From the anti-Hagel advert
Republicans are apparently under the impression that the presidential elections are still going on considering that Dan Senor, Mitt Romney's senior foreign policy adviser, continues to appear on TV to slam Hagel's appointment.
Anti Obama advert
In response, David Axelrod, the brains behind Obama's election campaign, twitted a warning: "Supporters of Israel, of which I am one, also make a huge mistake by depicting Hagel as hostile." Senor and Axelrod are both Jews and Israel supporters, though they represent opposite views in the current political debate.
The argument has also reached US media with Washington Post columnist Jennifer Rubin taking up the rightist position in criticizing Hagel and the New York Times' Richard Cohen advocating for the ex-senator. Cohen says that Hagel's Senate hearing should decide who Israel's true friends really are.
Ari Fleischer, Jewish White House spokesman for the Bush administration, told CNN that Hagel will be a "disaster" for Israel. Aaron Miller, a Jewish-American diplomat whose interview with Hagel in 2006 provided ammunition against his appointment, said that Hagel's statements were distorted.
While the pro-Israel American Right attacked the Hagel appointment, the Left has played the defense through the National Jewish Democratic Council, J Street and other organizations.
Hold the same views. Obama and Hagel (Photo: MCT)
The conflict over the new defense secretary is reminiscent of Israel's settlement debate. Right wingers are convinced they are patriots defending the nation while the Left thinks Israel needs "tough love. "
Obama will not fold
Republican Senator Lindsey Graham defined Hagel's proposed role as defense secretary as the "most opposed" to Israel in history.
However, many would note that Caspar Weinberger, President Ronald Reagan's defense secretary, was much more critical of Israel than Hagel.
Hagel's record does include a few questionable statements, like his reference to the American Israel Public Affairs Committee (AIPAC) as the "Jewish Lobby" and his refusal to sign petitions by AIPAC.
Indeed he has a lot to explain in the upcoming Senate hearing and in private regarding Israel and Iran. Nevertheless, as a senator he consistently voted for military aid for Israel and initiated anti-Hamas
legislation in 2006.
Eric Cantor, Jewish leader of the Republican majority in the House and a staunch Israel supporter, announced his disappointment at Hagel's nomination. Obama, however, is showing no signs of capitulating.

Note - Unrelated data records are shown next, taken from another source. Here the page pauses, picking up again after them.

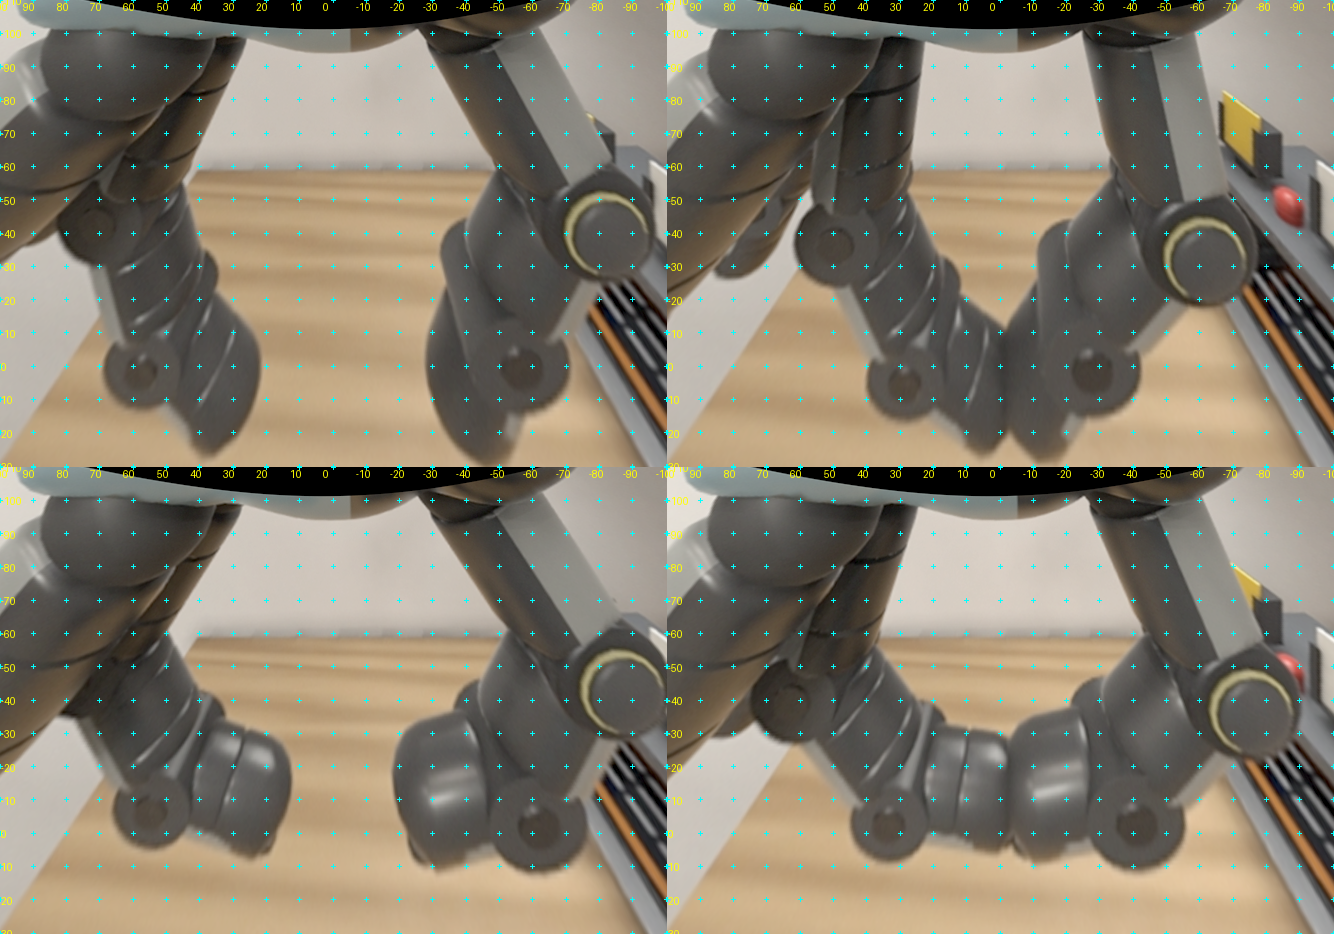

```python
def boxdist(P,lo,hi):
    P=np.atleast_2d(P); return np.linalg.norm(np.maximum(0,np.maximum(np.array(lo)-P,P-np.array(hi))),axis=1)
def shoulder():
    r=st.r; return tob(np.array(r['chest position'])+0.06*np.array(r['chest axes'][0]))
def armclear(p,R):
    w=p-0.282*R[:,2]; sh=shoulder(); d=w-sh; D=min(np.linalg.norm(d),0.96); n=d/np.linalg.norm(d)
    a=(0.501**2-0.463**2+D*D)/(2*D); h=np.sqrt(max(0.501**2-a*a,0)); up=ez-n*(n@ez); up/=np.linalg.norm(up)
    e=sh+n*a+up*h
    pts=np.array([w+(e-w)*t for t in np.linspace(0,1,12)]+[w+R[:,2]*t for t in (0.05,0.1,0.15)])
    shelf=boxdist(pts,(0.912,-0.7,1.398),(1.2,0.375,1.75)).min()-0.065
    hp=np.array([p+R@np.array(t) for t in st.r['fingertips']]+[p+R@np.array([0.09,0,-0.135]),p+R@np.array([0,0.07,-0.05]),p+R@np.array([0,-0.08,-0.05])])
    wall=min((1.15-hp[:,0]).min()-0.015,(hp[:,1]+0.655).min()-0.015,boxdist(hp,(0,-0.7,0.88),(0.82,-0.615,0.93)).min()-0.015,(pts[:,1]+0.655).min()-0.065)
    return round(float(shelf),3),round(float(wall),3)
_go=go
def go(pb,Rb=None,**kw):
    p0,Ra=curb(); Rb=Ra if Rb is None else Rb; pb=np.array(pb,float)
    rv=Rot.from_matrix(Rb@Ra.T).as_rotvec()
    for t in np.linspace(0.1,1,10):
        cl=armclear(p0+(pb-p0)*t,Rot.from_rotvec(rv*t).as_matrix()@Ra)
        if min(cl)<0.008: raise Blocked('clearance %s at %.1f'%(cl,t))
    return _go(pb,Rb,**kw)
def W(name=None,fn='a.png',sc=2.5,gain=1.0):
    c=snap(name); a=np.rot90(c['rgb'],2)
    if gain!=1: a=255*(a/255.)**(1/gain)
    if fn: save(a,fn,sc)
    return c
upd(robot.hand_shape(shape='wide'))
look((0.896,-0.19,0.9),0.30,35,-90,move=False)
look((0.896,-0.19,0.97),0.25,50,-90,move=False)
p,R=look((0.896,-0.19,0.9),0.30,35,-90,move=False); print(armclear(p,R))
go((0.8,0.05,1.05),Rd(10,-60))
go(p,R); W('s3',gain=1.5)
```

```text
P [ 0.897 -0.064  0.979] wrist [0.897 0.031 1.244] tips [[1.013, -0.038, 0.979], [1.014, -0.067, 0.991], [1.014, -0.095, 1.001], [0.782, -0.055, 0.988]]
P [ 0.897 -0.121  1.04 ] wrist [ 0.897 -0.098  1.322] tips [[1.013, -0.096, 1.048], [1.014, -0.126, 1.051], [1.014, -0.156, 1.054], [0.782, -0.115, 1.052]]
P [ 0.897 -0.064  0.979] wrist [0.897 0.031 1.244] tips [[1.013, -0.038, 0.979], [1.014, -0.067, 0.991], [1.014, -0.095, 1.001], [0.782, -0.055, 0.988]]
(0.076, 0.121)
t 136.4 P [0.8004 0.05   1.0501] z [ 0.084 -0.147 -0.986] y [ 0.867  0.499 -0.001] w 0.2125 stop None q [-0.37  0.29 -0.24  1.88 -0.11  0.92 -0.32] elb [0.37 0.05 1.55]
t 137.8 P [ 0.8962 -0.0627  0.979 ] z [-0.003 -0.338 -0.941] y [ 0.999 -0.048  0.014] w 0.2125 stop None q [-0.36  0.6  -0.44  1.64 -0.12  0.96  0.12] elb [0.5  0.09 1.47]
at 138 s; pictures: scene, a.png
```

In fact, Israel has nothing to do with Obama's choice. Obama's Israel and Iran policy hasn't changed. His decision is based on the belief that Hagel will stand strong in the face of pressure against major cuts in the defense budget.
Hagel himself is far from being anti-Israel. But to win the Senate's trust he will have to convince at least 10 Democrat senators, Jewish and non-Jewish Israel supporters, to remove their objection to his appointment.
Hagel made the first step in this direction in an interview for a Nebraska paper and in private talks.
The White House examined Hagel's voting history regarding Israel and Iran and came to the conclusion that as far as US-Israel military cooperation and sanctions against Iran go, Hagel's views are in line with the president's.
Sources close to Obama were satisfied with Hagel's views regarding the two-state solution – not just as an American interest but as an Israeli one, as well.